Zero Dark Thirty

ZERO DARK THIRTY is best described as a nearly perfect technical exercise. A very carefully woven and executed motion picture that provides most of its fascination in its cold precision. Also in its no frills narrative, its somber characterizations, its hardware. You could easily ignore the political implications of the movie and simply focus on the advanced weaponry and highly skilled operatives who both mastermind and carry out the film's mission: the hunting and killing of Osama bin Laden. Think of it as the most slickly produced documentary of its time, one where camera operators had privileged vantage points. Albeit very orchestrated and with some poetic license here and there.

Downsides? If I wanted yet another stone faced procedural I could've turned to the networks or basic cable. There is nothing wrong with any of the CSI programs, for example, as they can be satisfying entertainments. But I expected a hell of a lot more from director Kathryn Bigelow, especially after her strong and sobering military drama THE HURT LOCKER a few years before. That film was set in the hellish ruins of war torn Iraq and in the no less frustrating domecile of a soldier's home back in the States. The film examined its multidimensional principals with great insight. ZERO DARK THIRTY alternatively features a protagonist named Maya (Jessica Chastain), a CIA officer who mostly reminded me of the Replicants we saw in BLADE RUNNER.

Maybe that's inaccurate and unfair. Maybe there was buried within this movie a woman empowerment saga of greater depth than I could discern. Maya is seen getting angry several times as she chokes on the "proper channels" and watches as superiors hesitate and waver on moving forward with leads she knows will supply the target (with "100% certainty"). We also find her in tears when the mission is done, in a moment I know was supposed to be hugely cathartic and effective but left me as cold as did the rest of the film. But her character, realistic (or real) or not, and for all her quiet tenacity, is finally just not that interesting. I did wonder if her tears were born of cognitive dissonance, or something like buyer's remorse after bin Laden's capture. Maybe this film could've run longer and expanded on that?
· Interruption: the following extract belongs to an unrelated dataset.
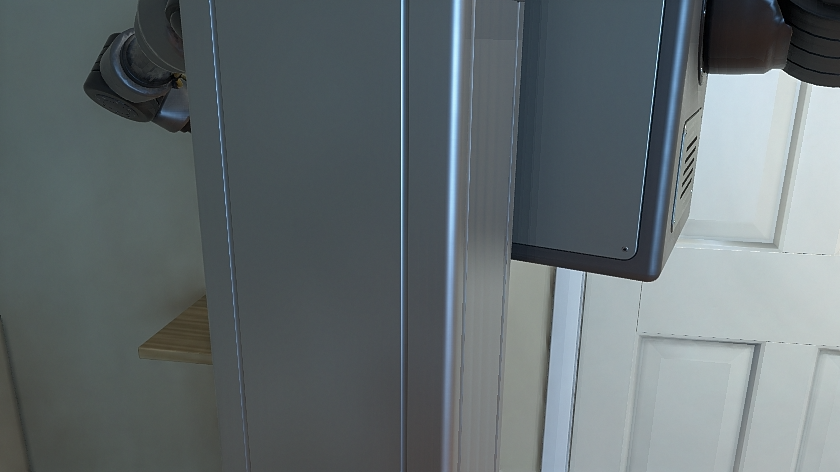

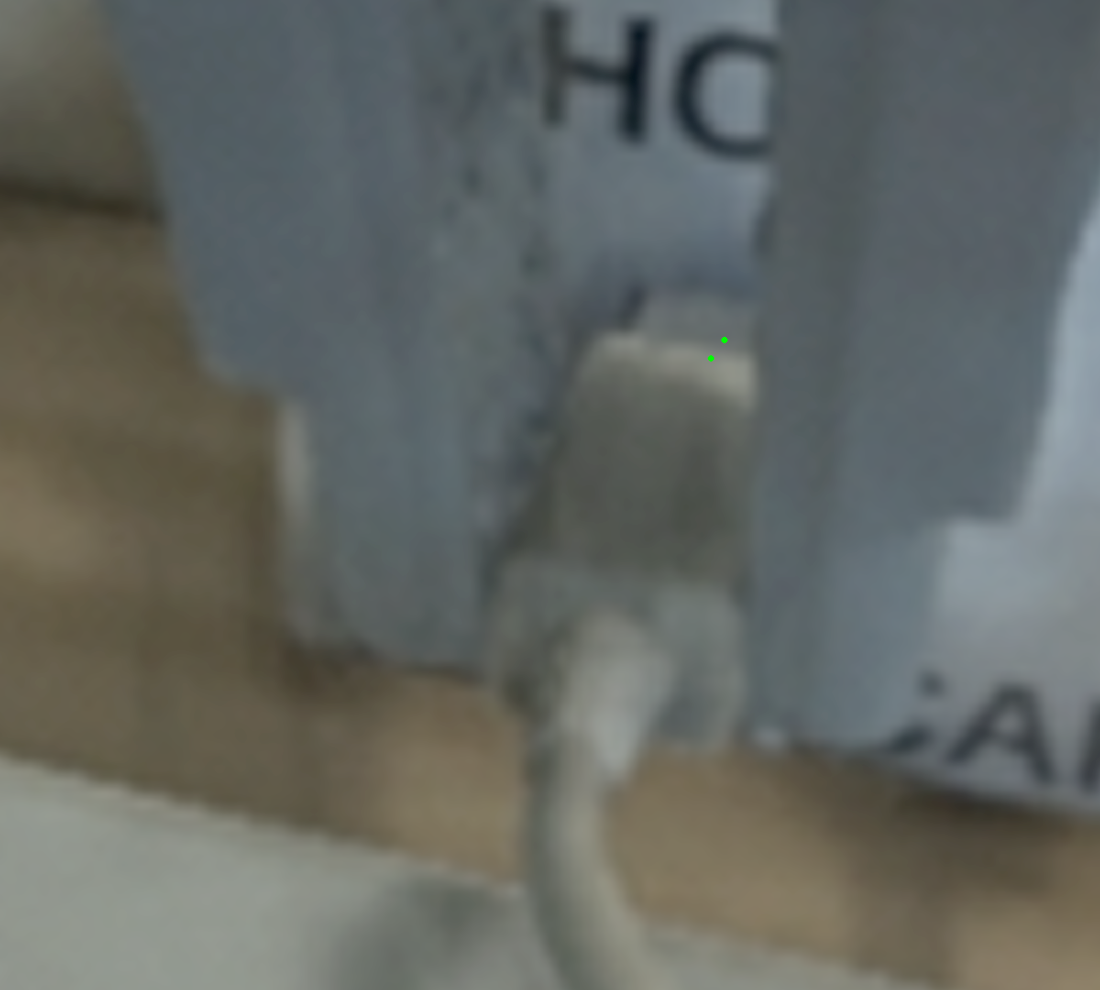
The events detailing the trail to and capture of bin Laden should be well known to most viewers. The final half hour presents the siege and capture as matter of factly as the rest of the film's events. This may well be the right approach; we didn't need another wish fulfillment, jingoistic action vehicle. Aside from a moment when a soldier stops to pause and assess the gravity of the scenario, the movie tries to maintain an objective account. It is what it is.

When it was announced that this film was to be made, I wondered of its necessity, as I do of most films that attempt to recreate a real life life event. To be worth my time, a film needs to tell those familiar events with an insight I could not have discerned from CNN or Time. Compelling like a UNITED 93.  A unique point of view, a privileged consideration to go with those choice shots. ZERO DARK THIRTY too often plays like a TV drama, and rarely works above that level.

Then there's the business of the scenes of torture, which occur early in the film.  Many protested the film as they felt it glorified these acts, which many will defend as necessary.  ZERO DARK THIRTY, to me, does not make the argument for or against torture. It just shows it. An event (step?) that occurred in the timeline. What these characters did, believing that extracting information this way would lead to capture.  Would the compound have been pinpointed without this information?Your answer may depend solely on your political affiliation. But as edited in its current form (there are rumors of more brutal scenes excised), the movie can't allow me to accuse Bigelow of sensationalizing in any manner or pushing a pro-Dick Cheney-like agenda. To dismiss (or refuse to see) this film over these scenes alone is misguided.

But maybe that highlights the problem: I almost wish the film had been more partisan, with more fire in its gut. It's just too mechanical. Aside from a lingered upon explosion, there seems to be no effort to create a work of art here. And to take everything at face value would be a mistake, as it would with any Hollywood pic.  Therefore, it's true, ZERO DARK THIRTY is just unnecessary.